縁あって、2020年6月15日、CircleCIというCI/CDの会社にDeveloper Advocateとして転職してきました。以前は別の会社でDigital AdvisorというDAつながりなコンサル寄りのお仕事をしてきたので、より開発者寄りな、我が家のような場所に帰ってきたと思いながら、半年ほどお仕事してきました。

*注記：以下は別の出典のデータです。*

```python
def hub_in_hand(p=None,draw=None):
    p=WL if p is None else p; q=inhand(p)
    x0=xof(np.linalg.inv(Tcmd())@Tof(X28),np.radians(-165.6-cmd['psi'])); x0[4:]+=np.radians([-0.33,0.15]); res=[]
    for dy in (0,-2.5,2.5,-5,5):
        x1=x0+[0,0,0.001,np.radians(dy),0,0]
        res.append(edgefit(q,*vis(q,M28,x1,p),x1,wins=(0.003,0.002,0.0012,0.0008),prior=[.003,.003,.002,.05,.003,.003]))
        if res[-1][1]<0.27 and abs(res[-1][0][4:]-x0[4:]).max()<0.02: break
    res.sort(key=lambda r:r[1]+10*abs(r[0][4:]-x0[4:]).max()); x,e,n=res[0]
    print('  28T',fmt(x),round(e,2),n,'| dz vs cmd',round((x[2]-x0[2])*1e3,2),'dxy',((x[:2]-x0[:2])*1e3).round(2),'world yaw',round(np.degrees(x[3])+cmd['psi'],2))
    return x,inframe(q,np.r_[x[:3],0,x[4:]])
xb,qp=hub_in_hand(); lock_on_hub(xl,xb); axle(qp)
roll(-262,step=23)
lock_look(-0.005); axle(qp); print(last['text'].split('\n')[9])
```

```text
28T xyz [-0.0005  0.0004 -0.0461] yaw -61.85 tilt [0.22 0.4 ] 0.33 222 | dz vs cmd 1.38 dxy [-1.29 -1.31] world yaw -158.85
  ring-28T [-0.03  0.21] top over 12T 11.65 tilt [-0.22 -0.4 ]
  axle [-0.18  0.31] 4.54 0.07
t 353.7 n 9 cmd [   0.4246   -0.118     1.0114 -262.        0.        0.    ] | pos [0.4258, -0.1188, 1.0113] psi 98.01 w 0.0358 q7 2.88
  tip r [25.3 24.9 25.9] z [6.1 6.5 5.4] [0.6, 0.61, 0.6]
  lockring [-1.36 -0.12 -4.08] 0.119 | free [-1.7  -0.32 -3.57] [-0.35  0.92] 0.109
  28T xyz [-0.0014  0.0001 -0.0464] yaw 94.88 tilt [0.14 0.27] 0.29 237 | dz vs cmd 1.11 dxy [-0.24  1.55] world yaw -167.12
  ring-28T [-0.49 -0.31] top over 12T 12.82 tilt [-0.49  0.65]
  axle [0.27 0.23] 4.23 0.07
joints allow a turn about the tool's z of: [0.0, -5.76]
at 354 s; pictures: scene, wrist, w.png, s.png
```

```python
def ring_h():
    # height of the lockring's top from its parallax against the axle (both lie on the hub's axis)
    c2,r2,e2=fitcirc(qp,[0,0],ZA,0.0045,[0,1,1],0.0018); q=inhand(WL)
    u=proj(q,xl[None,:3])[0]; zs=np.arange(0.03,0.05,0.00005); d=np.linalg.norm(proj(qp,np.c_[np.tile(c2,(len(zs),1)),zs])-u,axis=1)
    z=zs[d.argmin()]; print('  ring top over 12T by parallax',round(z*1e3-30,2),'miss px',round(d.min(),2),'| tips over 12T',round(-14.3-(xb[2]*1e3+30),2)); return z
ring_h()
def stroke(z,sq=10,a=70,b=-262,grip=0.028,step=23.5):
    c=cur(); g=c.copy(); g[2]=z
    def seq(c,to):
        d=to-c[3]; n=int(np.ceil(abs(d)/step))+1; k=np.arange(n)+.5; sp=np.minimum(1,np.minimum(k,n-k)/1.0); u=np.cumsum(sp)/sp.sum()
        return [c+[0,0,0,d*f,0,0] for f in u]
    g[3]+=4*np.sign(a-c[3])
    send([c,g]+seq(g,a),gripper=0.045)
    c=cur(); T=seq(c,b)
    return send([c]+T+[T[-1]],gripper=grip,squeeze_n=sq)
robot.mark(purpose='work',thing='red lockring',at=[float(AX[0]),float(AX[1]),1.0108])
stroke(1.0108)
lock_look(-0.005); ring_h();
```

コロナ禍で面接もすべてオンラインという中でのDeveloper Advocateへの転職だったのですが、しばらくは同じような状況であれば、私の「立ち上がり」を残しておけば、後に続く後輩たちに何か残せるかと思い、クイックに書いてみました。

これまでの履歴との重なりは?

Developer AdvocateなりEvangelistという職種は経験したことはなかったものの(ただし非IT的な元々の意味でのevangelistだったことはあります)、古くはベンチャーで製品の開発からプリセールス、ソリューションの有償インプリからコンサルまであれこれやってきた中で、パブリックであれ、プライベートであれ、イベント登壇や記事書き、サンプルコード書き等は割とやってきた方ではあるので、まぁ、(いろいろ学ぶことはあるにせよ)その延長でできるのではないか、という読みはありました。

職種というよりはプロダクト/サービスの重なり?

30歳でDejimaという今のSiriに繋がる自然言語対話エンジンを開発するベンチャーに転職し、その会社がSybaseというデータベースの会社に買収され(さらにSAPというERPの会社に買収されるという)転職活動のない転職をしてきました。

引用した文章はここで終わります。